State v. Mathews

Decision Date13 November 1906
Citation109 N.W. 616,133 Iowa 398
PartiesSTATE v. MATHEWS.
CourtIowa Supreme Court

OPINION TEXT STARTS HERE

Appeal from District Court, Polk County; A. H. McVey, Judge.

The defendant was found guilty of murder in the first degree, and appeals from a judgment of life imprisonment. Affirmed.Woodson and Brown, for appellant.

Chas. W. Mullan, Atty. Gen., Lawrence De Graff, Asst. Atty. Gen., and Jesse A. Miller, Co. Atty., for the State.

SHERWIN, J.

In November, 1904, the defendant entered the home of Roland Diggs, in the city of Des Moines, and therein shot and killed Roland Diggs and Bud Travis, and shot and seriously wounded Mrs. Diggs, the wife of Roland Diggs. He was indicted for both murders, and was first tried on the indictment for the murder of Diggs. On that trial he was convicted of murder in the first degree, but the verdict was set aside by the trial court; and when he was again put on trial it was on the indictment charging the murder of Travis. He was convicted of murder in the first degree, and appeals.
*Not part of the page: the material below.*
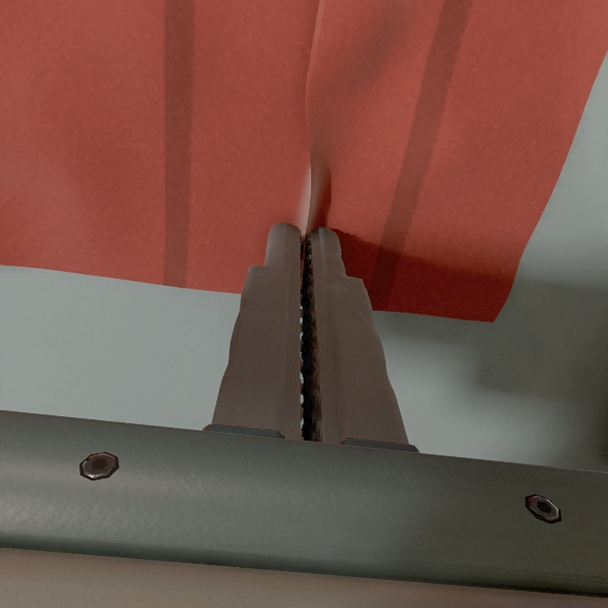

The appellant's first contention is that the indictment is fatally defective because the name of the county attorney was signed thereto by his assistant, and he relies on sections 5281 and 5282 of the Code to sustain his contention. The statute does not require the signature of the county attorney to an indictment. Section 5281 does no more than to prescribe the substantial form of the indictment, and this court has held that the signature of the county attorney is not essential to the validity of an indictment. State v. Kovolosky, 92 Iowa, 498, 61 N. W. 223;State v. Ruby, 61 Iowa, 86, 15 N. W. 848;State v. Wilmoth, 63 Iowa, 380, 19 N. W. 249. Moreover, the record shows that the county attorney's name was signed by his assistant with full authority so to do, and this would be sufficient, were it necessary for the county attorney to sign the indictment. Code, § 303, expressly authorizes the appointment of deputies to assist in the discharge of the duties of the office.

Complaint is made of the overruling of a challenge to one of the trial jurors. After the ruling, the defendant waived one of his peremptory challenges, and he cannot now complain. State v. Tyler, 122 Iowa, 125, 97 N. W. 983;State v. Yetzer, 97 Iowa, 423, 66 N. W. 737.

The state gave the defendant due notice that it would call as a witness one Alec Sanders. Sanders had not appeared before the grand jury, and his name was not indorsed on the indictment. When the witness was put on the stand he gave his name as H. S. Sanders. Thereupon evidence was received as to the identity of H. S. and Alec Sanders, after which the objection to the witness was overruled. There was no error in permitting him to testify. There was evidence tending to show that he was known as and commonly called “Alec.” On the trial of the defendant for killing Diggs, he was a witness for the state, testifying substantially as he did on this trial, and was there addressed or referred to by the present counsel of the defendant as Alec Sanders.” After a subpœna had been issued for him, a deputy requested him to accept service thereof; but he refused to do so, giving as a reason therefor that his name was not “Alec,” but “H. S.,” Sanders, and this circumstance he communicated to defendant's counsel some time before the trial. The fact that this same witness had testified on the trial of the defendant for killing Diggs, that he was the only Sanders who had been used as a witness, that the defendant knew what he would testify to, and that he had himself recognized the fact that he was known as Alec Sanders,” clearly show that the defendant had information and knowledge as to the identity of the witness named in the notice. The purpose of the notice is to give to the accused knowledge of the testimony that will be given against him, so that he may prepare to meet it, and, when this is done, the statute has been complied with. State v. Dale, 109 Iowa, 97, 80 N. W. 208;State v. Ostrander, 18 Iowa, 435;State v. Anderson, 125 Iowa, 501, 101 N. W. 201;State v. Bernstien, 99 Iowa, 5, 68 N. W. 442.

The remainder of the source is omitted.